NewImageVisitors to the ITP spring show were greeted by a sign designed by Trent Rohner

As a graduate student at NYU’s Interactive Telecommunications Program, I’m constantly surrounded with astounding creativity from my fellow students, who come from a wide array of disciplines. I’m working among musicians, architects, archeologists, lawyers, designers, physicists, and much more. Our commonality is that we all want to use technology in creative ways.

Twice a year, ITP opens its doors to the public for a gallery-style showing of the best student work from the semester. It’s a chance for non-ITP’ers to get a small taste of our flavor of creativity and a feeling for what we’re all about. The ITP Spring Show wrapped last week and was a huge success. Before the show opened, I ran around the floor and took photos of a few projects that give a good idea of what the program is about.

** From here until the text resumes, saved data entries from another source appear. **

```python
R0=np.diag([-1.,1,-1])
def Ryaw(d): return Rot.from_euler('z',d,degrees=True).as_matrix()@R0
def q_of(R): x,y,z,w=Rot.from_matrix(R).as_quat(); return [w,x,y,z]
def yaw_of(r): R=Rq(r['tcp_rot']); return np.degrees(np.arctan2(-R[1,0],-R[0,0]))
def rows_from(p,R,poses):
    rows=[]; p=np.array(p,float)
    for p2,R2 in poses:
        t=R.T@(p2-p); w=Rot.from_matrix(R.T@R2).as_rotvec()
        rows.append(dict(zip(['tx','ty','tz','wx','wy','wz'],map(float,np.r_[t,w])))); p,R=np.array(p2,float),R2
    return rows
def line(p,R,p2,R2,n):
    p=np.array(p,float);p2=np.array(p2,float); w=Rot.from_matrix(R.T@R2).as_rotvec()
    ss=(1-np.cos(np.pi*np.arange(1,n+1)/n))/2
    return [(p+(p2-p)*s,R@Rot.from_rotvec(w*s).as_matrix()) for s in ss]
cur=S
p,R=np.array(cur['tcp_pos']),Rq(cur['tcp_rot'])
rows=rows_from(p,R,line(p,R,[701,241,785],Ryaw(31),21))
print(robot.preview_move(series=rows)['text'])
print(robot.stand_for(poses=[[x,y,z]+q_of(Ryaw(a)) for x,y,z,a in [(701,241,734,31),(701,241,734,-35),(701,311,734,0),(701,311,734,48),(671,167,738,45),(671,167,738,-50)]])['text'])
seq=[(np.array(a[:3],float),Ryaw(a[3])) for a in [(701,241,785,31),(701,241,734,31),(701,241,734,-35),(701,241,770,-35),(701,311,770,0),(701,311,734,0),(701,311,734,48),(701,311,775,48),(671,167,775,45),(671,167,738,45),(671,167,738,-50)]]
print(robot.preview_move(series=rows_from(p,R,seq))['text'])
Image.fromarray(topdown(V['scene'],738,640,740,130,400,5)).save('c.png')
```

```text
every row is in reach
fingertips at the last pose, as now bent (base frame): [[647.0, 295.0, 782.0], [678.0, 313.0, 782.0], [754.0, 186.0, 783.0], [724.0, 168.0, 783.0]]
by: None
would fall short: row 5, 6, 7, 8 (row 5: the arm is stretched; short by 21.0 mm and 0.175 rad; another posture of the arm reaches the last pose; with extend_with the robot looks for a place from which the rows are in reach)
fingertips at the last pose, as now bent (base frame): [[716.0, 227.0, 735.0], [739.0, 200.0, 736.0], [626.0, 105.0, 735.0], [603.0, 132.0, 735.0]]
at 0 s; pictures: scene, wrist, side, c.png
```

I’m sure a rocking chair is not what you’d expect to see from a technology program. But Chairish, Annelie Berner’s rocking chair for two is the work product for a class called Design for Digital Fabrication. Using CAD software, Annelie went through many design and prototyping iterations. Eventually, she cut the design out of plywood with a computer-controlled (CNC) router. The pieces are held together with threaded rod and nuts to make a chair for sharing.


Hanging from the ceiling was an interactive piece called “Swings” by Claire Mitchell, Engin Ayaz, and Patrick Muth. The person swinging wears a set of headphones and hears audio tracks which are layered according to the swinging patterns of the user. I asked Patrick how show-goers reacted to such a fun installation: “We were attracted to working with a swing because of its potential to be both an exhilarating and calming experience and the feedback we received suggested we created one. The users I spoke to really appreciated that every design choice we made (the site-specific sounds, creating the seat with wood from a sewing machine crate, minimizing the visible technology by using an iPhone as a sensor) was done with the concept in mind and that it really enhanced the experience.”


Philip Groman and Robbie Tilton were showing off Rehuddle, a dead-simple conference calling site that reminds me a lot of Turntable.fm. It was created for a class called “Re-dial” which uses Asterisk to “explore the use of the telephone in interactive art, performance, social networking, and multimedia applications.”


Based on a Korean cultural ritual for memorializing the dead, Bona Kim and Hanna Kang-Brown created Jesa. As the user moves the vessels of food onto the large table, RFID sensors trigger videos related to the deceased to appear on the screen.